The hammock was snatched and carried over to the tree where the Scout hung. “Here, girls! Spread it out quickly! We will have a life-saving net and win a reward for our presence of mind!” ordered the teacher.
The Scouts instantly obeyed and the net was spread even as May wailed: “I have to let go! My hands won’t hold on longer!”
“All right! Drop!” commanded Miss Mason. “We’ll save you.”
May yelled and let go. She was caught in the meshes of the old hammock, but the hemp was so rotten that in another moment it separated and let May down on the grass. However, it had answered its purpose, for the time, and had broken her fall.
While this “first-aid” was being given, Rachel ran, in great excitement, back to assist Natalie. She had hastily placed the extra-high step-ladder under the tree and, without taking time to see that the braces that hold back and front sections firmly apart were not taut, she began to mount the steps to reach her “Honey.”
Half-way up, the now overbalanced ladder started to sway uncertainly, and Rachel gasped as she wildly tried to clutch something to steady herself. Natalie’s feet were the only available things in sight.
“Ough! Mis’ James! Heigh, down dere—someone grab hol’ on dis ladder!” shouted Rachel, her eyes almost popping from her head.
“Wait! Hold on, Rachel!” called a chorus of voices below.
The ladder was still quaking uncertainly when Rachel lost courage and began to descend precipitously, without stopping to find a sure footing on the steps. Consequently, she missed the second step from the bottom and sat down unceremoniously in a bushel of ripe ox-hearts.
“Umph!” was the grunt that was forced from her lungs, but the Scouts all howled with dismay when they saw the result to their patient cherry picking.
Janet did not stop to see what was occurring to Rachel. The moment she saw the mammy come down, she ran up the steps and steadied herself by holding to the bough from which Natalie still swung. Miss Mason managed to hold the bottom of the ladder until Janet had guided her friend’s feet to the top step. Then the strain on the suspenders was loosened and it was easy to unbuckle the straps at the back of the overalls.
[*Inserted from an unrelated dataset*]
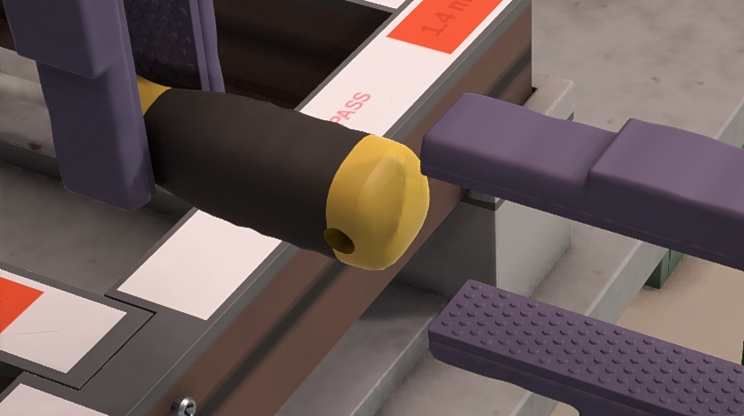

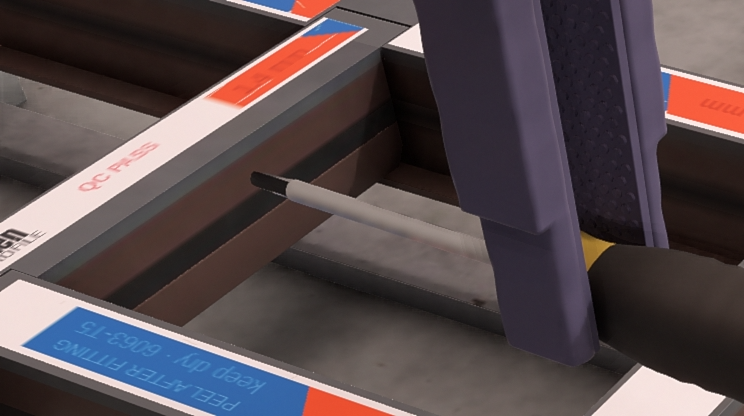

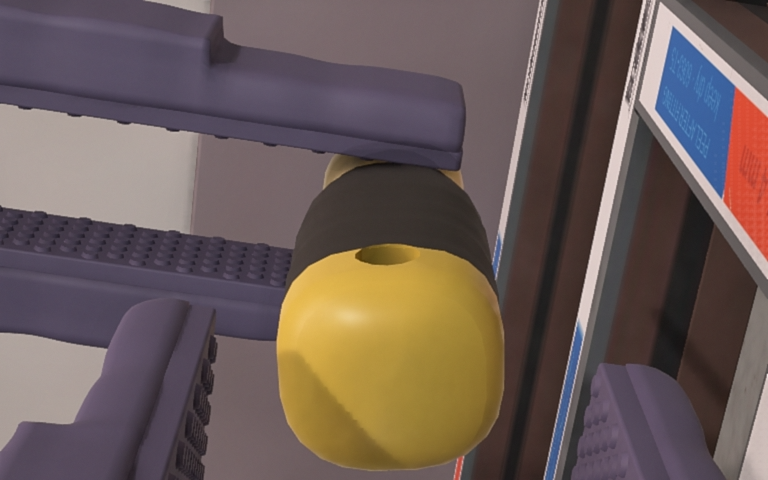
In a few more moments, Natalie was helped down the ladder and once more stood on terra firma. But such a funny sight was presented her when she breathed in safety once more, that she momentarily forgot the hornet sting and laughed wildly.
Mrs. James had called several of the Scouts to help her in pulling Rachel up out of the bushel basket upon her feet again. This muscular deed was accomplished just as Natalie stepped down on the ground. But Rachel’s percale bungalo-gown was a sight!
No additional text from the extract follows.